Casino; random number

There is a game in a casino with the following rules. A machine generates a random number \(X\) from a normal distribution with mean \(100\) and standard deviation \(10\). If \(X\) is at least \(100\) then the player receives the amount \(X − 100\) dollars. If \(X\) is below \(100\) then the player pays \(100 − X\) dollars. Let \(Y\) be the amount the player is going to win, with the understanding that \(Y\) is negative if the player has to pay. For example, if \(X = 109\) then \(Y =9\),and if \(X=95\) then \(Y =−5\).

1. What is the expected value of \(Y\)? (10 pts.)
   Since \(Y = X − 100\) and \(X\) has expected value \(100\), thus \(Y\) has expected value \(0\)

2. What is the standard deviation of \(Y\)?
   The deviation of \(Y\) from \(0\) is exactly the same as the deviation of \(X\) from \(100\), so the standard deviation of \(Y\) is also \(10\).

3. A player plans to play this game 20 times. What is the probability that at least 5 times out of the 20 games she will win more than 13 dollars? (10 pts.)
   
   There are two things to consider in this situation:

1. Probability of winning more than $13
2. Probability of at least 5 times out of the 20 tries
   
   To win 13 dollars, \(Y=13\). For \(Y=13\), \(13=X-100 \therefore X=113\)
   \[ \begin{align} P(X>113)&=1-P(X<113)\\ &=1-\text{pnorm}(113,100, 10)\\ &=0.09680048 \end{align} \]

1-pnorm(113,mean=100,sd=10)

## [1] 0.09680048

At each game the probability of winning more than 13 dollars is 0.097.
Winning at whatever number of times where each trial is either win or lose is a binomial distribution.
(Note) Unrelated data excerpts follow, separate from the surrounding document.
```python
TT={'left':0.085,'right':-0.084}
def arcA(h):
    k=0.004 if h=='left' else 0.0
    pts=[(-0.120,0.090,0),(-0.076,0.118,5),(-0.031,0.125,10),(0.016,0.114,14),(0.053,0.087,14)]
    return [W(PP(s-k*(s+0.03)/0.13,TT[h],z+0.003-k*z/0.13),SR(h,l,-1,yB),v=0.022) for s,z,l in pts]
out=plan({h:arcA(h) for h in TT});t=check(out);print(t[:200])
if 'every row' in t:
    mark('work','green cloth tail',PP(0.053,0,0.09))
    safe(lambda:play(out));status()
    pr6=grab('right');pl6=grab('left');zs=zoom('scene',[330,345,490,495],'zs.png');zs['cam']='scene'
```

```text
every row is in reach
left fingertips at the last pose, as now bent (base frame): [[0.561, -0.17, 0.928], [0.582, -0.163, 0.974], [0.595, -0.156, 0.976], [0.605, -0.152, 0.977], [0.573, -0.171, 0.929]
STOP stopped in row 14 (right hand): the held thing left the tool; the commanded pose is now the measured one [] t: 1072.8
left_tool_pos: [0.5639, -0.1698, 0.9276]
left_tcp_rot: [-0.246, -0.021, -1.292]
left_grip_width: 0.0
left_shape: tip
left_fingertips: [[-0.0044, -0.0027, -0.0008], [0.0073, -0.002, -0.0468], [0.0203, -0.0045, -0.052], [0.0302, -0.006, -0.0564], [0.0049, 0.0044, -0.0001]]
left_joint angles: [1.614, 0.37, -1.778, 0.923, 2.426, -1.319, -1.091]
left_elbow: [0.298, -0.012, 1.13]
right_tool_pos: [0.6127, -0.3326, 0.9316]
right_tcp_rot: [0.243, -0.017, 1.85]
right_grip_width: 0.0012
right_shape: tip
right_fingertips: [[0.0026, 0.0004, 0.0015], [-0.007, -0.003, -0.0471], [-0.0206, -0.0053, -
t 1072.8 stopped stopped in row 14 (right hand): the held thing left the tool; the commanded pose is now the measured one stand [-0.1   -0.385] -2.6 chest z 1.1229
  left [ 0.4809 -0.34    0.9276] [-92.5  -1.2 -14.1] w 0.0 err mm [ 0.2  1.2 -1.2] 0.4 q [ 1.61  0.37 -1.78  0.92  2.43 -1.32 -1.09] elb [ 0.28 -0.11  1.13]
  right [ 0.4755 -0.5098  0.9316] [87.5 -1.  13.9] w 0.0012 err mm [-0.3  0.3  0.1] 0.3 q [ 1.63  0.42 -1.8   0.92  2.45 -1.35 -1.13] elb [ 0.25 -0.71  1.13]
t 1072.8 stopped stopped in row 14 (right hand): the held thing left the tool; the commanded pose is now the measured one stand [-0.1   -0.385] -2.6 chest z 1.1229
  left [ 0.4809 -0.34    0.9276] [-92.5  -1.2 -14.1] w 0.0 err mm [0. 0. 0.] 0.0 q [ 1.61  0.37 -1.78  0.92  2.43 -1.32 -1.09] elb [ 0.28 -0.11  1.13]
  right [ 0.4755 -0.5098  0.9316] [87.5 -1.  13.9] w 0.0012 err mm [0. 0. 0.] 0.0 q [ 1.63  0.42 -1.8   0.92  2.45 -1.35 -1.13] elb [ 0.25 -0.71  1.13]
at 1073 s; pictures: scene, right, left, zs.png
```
The pbinom() takes one less the desired wins, the total number of trials, and the probability of the win, which is in this case is winning more than $13.

\[ \begin{align} P(W\geq X)&=1-\text{pbinom}((X-1),n,\text{prob})\\ P(W\geq5)&=1-\text{pbinom}((5-1),\text{size}=20,\text{prob}=.097)\\ &=0.03855293 \end{align} \]

1-pbinom(4,20,.097)

## [1] 0.03855293

Hence the probability that the player wins more than 13 dollars at least 5 times is 0.04.